Le premier alinéa de l'article R434-32 du même code précise qu'au vu de tous les renseignements recueillis, la caisse primaire se prononce sur l'existence d'une incapacité permanente et, le cas échéant, sur le taux de celle-ci et sur le montant de la rente due à la victime ou à ses ayants droit.
En l'espèce, le recours formé par M. [G] devant le tribunal du contentieux de l'incapacité de Bordeaux, à l'encontre de la décision de la caisse de fixer son taux d'incapacité permanente partielle à 3% suite à l'accident du travail dont il a été victime le 6 avril 2017, a donné lieu à la mise en 'uvre d'une consultation médicale confiée au docteur [T].
La praticienne a augmenté le taux d'incapacité permanente partielle de l'assuré à 5% en raison d'une persistance d'une raideur douloureuse du poignet non dominant. Elle mentionne également des erreurs des amplitudes notées par le médecin-conseil de la caisse et relève un léger déficit de deux mouvements du poignet gauche par rapport au droit.
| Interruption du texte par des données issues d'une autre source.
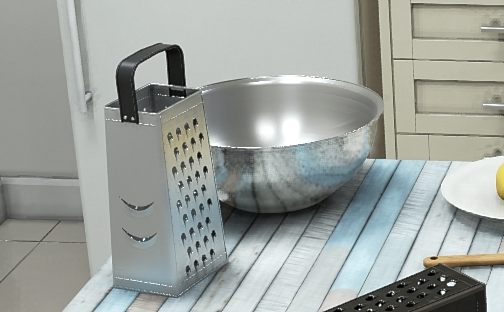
M. [G] maintient sa contestation, estimant que son taux d'incapacité permanente partielle a été sous-évalué. Au soutien de son appel, il produit aux débats des pièces médicales toutes antérieures à la consolidation de son état de santé, de sorte qu'aucune d'elles ne témoigne des séquelles qu'il conserve depuis.
La cour relève, en outre, que M. [G] ne parvient pas à contredire l'avis rendu par le docteur [T] et ne met pas en exergue d'anomalie, durant la consultation, susceptible de justifier la mise en 'uvre d'une nouvelle mesure d'expertise.
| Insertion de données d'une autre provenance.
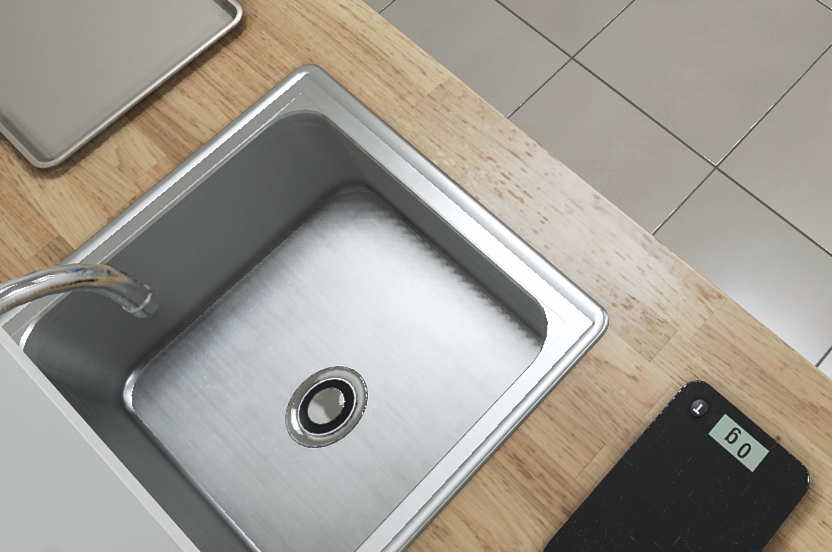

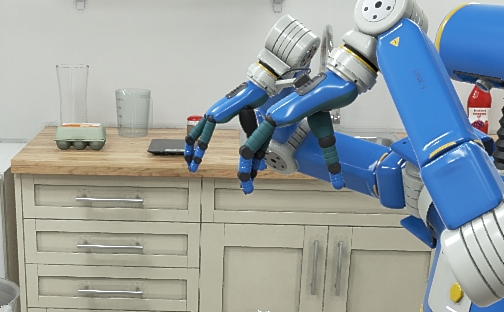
S'agissant de l'incidence professionnelle, M. [G] verse aux débats un avis d'inaptitude à la reprise de son poste consistant en la fabrication et à la pose de menuiserie. Le médecin a estimé que son état de santé ne lui permettait plus de porter des charges de plus de quinze kilos ou d'être exposé aux vibrations. Il était alors âgé, de 55 ans, et un reclassement a été jugé nécessaire, les métiers du bâtiment lui étant désormais interdits.
Il est constant que M. [G] a réussi sa reconversion en se formant à la soudure. Par ailleurs, l'assuré ne produit aucun élément démontrant une perte de revenus directement liée à son atteinte du poignet.
Au regard de l'ensemble de ces éléments il y a lieu de considérer que son accident du 6 avril 2017 a bien eu de conséquences sur son activité professionnelle.
En conséquence, il convient d'infirmer le jugement rendu le 15 septembre 2021 par le pôle social et d'ajouter un taux socio-professionnel de 3% au taux médical de 5% fixé par le médecin-conseil désigné par le tribunal.
En application de l'article 696 du code de procédure civile, la caisse et M. [G], toutes deux parties succombantes, seront condamnées pour moitié chacune aux dépens des procédures de première instance et d'appel. M. [G] sera débouté de sa demande au titre de l'article 700 du code de procédure civile.
PAR CES MOTIFS
La cour,
Infirme le jugement rendu le 15 septembre 2021 par le pôle social du tribunal judiciaire de Bordeaux ;
Dit que le taux d'incapacité permanente partielle attribué à M. [G] suite à l'accident dont il a été victime le 6 avril 2017 est de 8%, comprenant 5% de taux médical et 3% de taux socioprofessionnel ;
Déboute M. [G] de sa demande de condamnation de la caisse primaire d'assurance maladie du Lot-et-Garonne au titre de l'article 700 du code de procédure civile ;
Condamne pour moitié chacune, la caisse primaire d'assurance maladie du Lot-et-Garonne et M. [G] aux dépens des procédures de première instance et d'appel.
Signé par monsieur Eric Veyssière, président, et par madame Evelyne Gombaud, greffière, à laquelle la minute de la décision a été remise par le magistrat signataire.